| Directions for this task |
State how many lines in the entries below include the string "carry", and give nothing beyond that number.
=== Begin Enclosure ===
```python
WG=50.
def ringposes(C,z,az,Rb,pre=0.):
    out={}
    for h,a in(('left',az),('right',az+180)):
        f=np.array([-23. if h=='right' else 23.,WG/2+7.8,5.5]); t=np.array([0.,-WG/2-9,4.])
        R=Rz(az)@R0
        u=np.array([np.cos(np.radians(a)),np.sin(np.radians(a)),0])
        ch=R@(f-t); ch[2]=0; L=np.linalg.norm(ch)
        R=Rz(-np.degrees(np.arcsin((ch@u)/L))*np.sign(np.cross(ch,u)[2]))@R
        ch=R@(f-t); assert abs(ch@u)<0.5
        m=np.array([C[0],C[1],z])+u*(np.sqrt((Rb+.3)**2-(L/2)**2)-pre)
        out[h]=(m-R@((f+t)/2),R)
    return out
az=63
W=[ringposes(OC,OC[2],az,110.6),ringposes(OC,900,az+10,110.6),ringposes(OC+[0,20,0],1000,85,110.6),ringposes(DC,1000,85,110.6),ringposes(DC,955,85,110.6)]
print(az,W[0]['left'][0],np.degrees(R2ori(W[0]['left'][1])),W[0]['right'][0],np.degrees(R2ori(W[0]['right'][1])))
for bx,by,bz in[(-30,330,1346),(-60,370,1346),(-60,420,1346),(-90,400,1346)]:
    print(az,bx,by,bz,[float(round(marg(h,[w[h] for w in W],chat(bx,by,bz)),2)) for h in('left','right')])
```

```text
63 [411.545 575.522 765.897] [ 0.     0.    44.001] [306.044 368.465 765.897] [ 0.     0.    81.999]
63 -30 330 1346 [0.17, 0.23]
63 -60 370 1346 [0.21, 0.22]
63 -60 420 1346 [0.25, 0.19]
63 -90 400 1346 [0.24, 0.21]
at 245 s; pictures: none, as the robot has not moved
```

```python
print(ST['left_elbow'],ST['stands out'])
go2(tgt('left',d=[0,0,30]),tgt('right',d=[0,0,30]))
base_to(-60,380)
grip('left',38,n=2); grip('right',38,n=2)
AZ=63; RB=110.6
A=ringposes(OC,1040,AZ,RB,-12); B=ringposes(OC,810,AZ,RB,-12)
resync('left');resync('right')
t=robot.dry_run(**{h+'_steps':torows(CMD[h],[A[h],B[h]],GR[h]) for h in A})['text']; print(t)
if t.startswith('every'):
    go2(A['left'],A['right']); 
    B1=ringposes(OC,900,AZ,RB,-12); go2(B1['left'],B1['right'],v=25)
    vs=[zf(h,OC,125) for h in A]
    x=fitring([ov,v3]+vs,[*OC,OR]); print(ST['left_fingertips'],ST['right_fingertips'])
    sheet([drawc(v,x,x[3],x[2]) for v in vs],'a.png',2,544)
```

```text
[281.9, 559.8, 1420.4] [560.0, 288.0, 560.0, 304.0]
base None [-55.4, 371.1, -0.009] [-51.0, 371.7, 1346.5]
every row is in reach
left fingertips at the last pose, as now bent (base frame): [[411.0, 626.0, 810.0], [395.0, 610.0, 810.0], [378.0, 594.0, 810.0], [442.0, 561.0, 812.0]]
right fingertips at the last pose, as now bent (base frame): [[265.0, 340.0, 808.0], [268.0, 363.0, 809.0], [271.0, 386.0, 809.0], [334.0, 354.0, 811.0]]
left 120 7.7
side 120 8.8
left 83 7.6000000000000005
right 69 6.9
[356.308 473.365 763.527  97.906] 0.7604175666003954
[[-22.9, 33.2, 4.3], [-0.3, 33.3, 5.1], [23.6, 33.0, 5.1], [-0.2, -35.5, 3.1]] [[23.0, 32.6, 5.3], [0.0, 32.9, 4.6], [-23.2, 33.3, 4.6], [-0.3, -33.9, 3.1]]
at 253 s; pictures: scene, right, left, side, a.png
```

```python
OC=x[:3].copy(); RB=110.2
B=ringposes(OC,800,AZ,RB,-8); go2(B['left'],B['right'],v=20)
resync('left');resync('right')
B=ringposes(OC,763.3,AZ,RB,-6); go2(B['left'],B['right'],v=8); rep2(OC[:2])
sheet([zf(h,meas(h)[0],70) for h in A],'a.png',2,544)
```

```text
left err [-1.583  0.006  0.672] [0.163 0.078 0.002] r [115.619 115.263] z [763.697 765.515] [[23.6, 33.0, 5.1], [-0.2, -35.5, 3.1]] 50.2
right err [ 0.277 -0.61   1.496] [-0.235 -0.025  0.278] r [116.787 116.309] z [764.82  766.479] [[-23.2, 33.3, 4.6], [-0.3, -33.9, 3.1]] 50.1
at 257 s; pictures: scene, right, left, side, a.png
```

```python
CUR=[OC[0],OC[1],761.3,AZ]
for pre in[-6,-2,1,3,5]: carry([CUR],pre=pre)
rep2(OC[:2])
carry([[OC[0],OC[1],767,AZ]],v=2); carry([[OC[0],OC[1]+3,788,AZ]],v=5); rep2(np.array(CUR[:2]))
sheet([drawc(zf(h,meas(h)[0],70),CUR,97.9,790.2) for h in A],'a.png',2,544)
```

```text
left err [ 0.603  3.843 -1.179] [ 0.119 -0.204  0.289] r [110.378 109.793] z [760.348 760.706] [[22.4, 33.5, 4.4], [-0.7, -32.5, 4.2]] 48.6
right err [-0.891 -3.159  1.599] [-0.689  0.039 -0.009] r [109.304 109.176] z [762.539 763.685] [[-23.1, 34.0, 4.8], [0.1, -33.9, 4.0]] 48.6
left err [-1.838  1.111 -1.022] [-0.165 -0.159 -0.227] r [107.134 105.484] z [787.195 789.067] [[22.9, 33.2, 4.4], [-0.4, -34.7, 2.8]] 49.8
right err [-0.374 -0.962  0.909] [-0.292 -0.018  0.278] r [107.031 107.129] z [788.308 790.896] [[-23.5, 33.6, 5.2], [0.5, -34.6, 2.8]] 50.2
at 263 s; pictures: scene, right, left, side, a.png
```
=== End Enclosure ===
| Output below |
2